OLDER KIDS:  The fascinating thing I have learned is that it doesn’t seem to change much as they grow- stress knocks years off their otherwise maturity level, though sometimes they do better at telling you what’s wrong.  Some coping distractions no longer appeal to my 17 year old, but I am trying to also teach things that they can carry with them.

So- feel free to mix and match as you find out what works….

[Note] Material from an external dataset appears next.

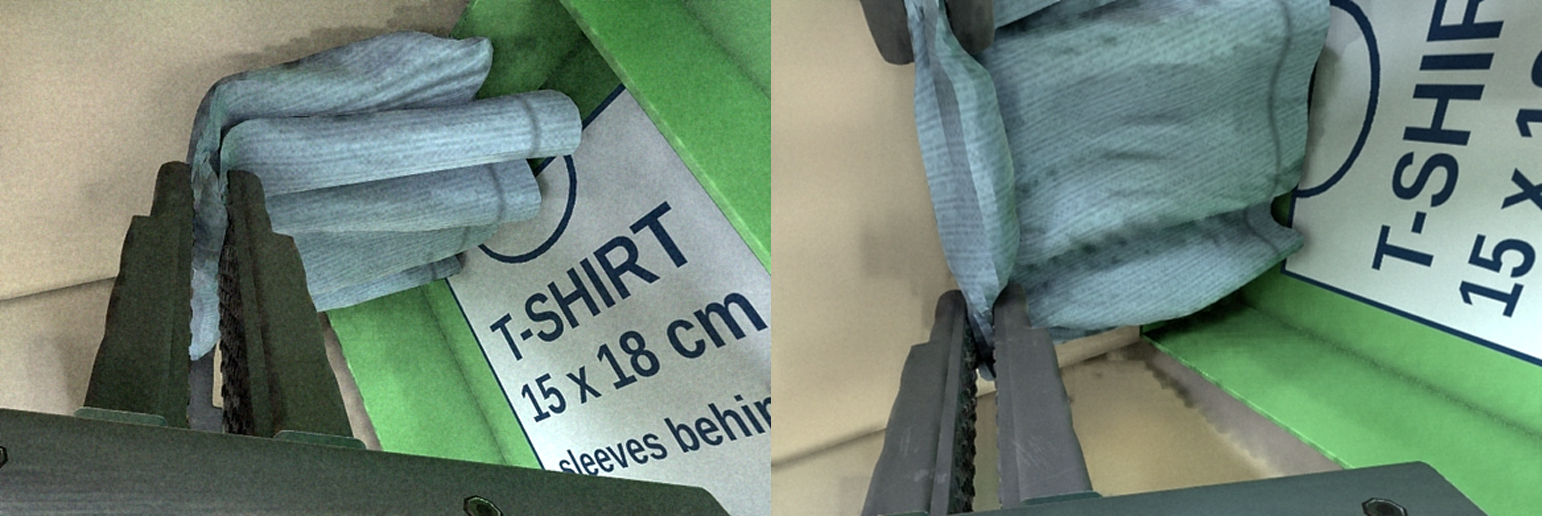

-Videos:  Veggie Tales, Pooh and Tigger Movies, the Liken series (from Deseret Book), old Gilligan’s Island movies, and some Disney’s have been the best videos for calming stress that I have found so far; pay attention to the kids reactions at your house and make your own list of first-line videos.
-Hand Puppets
-Helping someone else (really!)

(no coping mechanism is allowed if it bothers others = causing a fight does not sooth anyone…)
Quiet Time

-IPod and Earphones  (and the movies listed above)
-Sitting by the Dryer and reading or playing
-Puzzles and Tangrams
-hot bath or shower
-drawing and paper work (like origami and quilling)
-felt shapes on a flannel board (mosaic pictures)
-home-made falling sand in a shadow box frame
-running away to room is only allowed if it doesn’t fester into a sulk- so I require the door to be left open, and I’ll go in and help talk it out after a very short time, and leave only after the first smile reappears- then  they can play on their own all they want provided it doesn’t interfere with regular things like dinner and homework.  I also tell them that putting off dealing with the problem only makes it worse… this useful mantra works very well with homework, saying sorry, and all sorts of other matters.
-hugs… at all times and places.  My being willing to stop what I’m doing and hug as enveloping or as hard as they need seems to be an anchor in the storm for my kids.

tactile toys:

-pin-art toys and kaleidoscopes and slinkies
-buttons or beads jar
-waxed string (this one is great at church!)
-beans   –my sister never liked the mess of a sand box, and thought up a really clever alternative that worked even on her tiny budget.   She got a large, shallow plastic box (the kind that fits under a bed) and filled it with several bags of various colored dried beans.  It soothed little souls, and plastic dump trucks and shovels provided hours of little tike fun that she could sweep up easily and put back in the box.
-washing dishes by hand (for some kids)
-bread dough (pretzels) that they can shape  into creatures, then bake and eat.


-Prayer  (even for little ones)
-Gratitude (3 things every night that was good that day)
-Visualization.  At night we practice imagining that we are laying on a beach, and sending a wave of an ocean called relax from our toes, slowly moving thru every inch of our body till it gets to the head.  It should take at least several minutes to think your way to the neck, and then kiss them goodnight.

-They are old enough now, that during the day we are moving on to imagining all the stress brought to the lungs, and blown out in a slow, deep, breath- and captured in a big bubble that makes it float away.  This one is hard for the kids to imagine and do- and the results are not as instant as providing distractions- but as we keep it up, I am noticing that the results are deeper and more long-lasting, because it is giving them a feeling of being in control of themselves.

Well hope this helps- I’ll be the first to admit it’s a short list.  And I am still finding more, and more  stress factors for my kids as they grow up and have to handle the world at the higher social skills levels… but I keep adding more helps to my list as I hear of them, and I welcome ideas.